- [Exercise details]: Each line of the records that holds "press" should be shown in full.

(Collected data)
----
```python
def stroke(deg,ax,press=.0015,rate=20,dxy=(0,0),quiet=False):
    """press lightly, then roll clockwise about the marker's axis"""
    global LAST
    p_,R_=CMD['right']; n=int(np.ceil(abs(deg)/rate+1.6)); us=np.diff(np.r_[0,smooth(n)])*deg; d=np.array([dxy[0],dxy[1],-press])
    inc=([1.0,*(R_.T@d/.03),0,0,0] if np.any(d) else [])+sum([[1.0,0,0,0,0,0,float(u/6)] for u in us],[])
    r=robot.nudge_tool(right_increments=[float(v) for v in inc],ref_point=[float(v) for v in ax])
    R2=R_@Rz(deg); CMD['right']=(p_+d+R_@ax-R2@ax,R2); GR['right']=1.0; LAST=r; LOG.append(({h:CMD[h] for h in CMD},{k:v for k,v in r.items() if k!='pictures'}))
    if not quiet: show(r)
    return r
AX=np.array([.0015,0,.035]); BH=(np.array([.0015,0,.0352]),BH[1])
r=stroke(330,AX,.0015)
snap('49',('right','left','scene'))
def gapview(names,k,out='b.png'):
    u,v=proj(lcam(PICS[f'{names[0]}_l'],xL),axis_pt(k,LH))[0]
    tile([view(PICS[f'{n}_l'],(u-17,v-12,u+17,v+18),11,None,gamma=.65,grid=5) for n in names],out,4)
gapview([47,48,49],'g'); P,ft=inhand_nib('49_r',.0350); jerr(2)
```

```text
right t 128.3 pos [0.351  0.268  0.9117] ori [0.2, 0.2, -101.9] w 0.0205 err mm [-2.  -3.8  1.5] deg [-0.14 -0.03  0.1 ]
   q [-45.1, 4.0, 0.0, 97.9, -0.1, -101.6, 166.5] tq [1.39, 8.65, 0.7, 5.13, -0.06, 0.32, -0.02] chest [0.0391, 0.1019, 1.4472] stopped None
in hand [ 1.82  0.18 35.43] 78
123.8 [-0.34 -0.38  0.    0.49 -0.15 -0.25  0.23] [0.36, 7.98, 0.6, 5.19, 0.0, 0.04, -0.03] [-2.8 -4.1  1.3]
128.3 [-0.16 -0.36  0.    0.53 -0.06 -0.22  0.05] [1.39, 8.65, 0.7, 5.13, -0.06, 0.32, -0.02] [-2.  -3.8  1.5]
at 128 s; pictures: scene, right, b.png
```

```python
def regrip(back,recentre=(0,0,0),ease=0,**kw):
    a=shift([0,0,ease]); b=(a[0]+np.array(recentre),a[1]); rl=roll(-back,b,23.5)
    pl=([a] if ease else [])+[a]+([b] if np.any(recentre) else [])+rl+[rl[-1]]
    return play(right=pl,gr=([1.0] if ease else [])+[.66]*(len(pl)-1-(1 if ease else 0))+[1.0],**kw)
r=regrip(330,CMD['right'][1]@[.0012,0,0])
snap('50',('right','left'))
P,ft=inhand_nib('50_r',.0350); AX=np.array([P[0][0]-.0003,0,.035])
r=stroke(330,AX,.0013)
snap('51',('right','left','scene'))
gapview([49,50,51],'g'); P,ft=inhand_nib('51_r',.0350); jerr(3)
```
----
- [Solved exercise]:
def stroke(deg,ax,press=.0015,rate=20,dxy=(0,0),quiet=False):
    """press lightly, then roll clockwise about the marker's axis"""
    p_,R_=CMD['right']; n=int(np.ceil(abs(deg)/rate+1.6)); us=np.diff(np.r_[0,smooth(n)])*deg; d=np.array([dxy[0],dxy[1],-press])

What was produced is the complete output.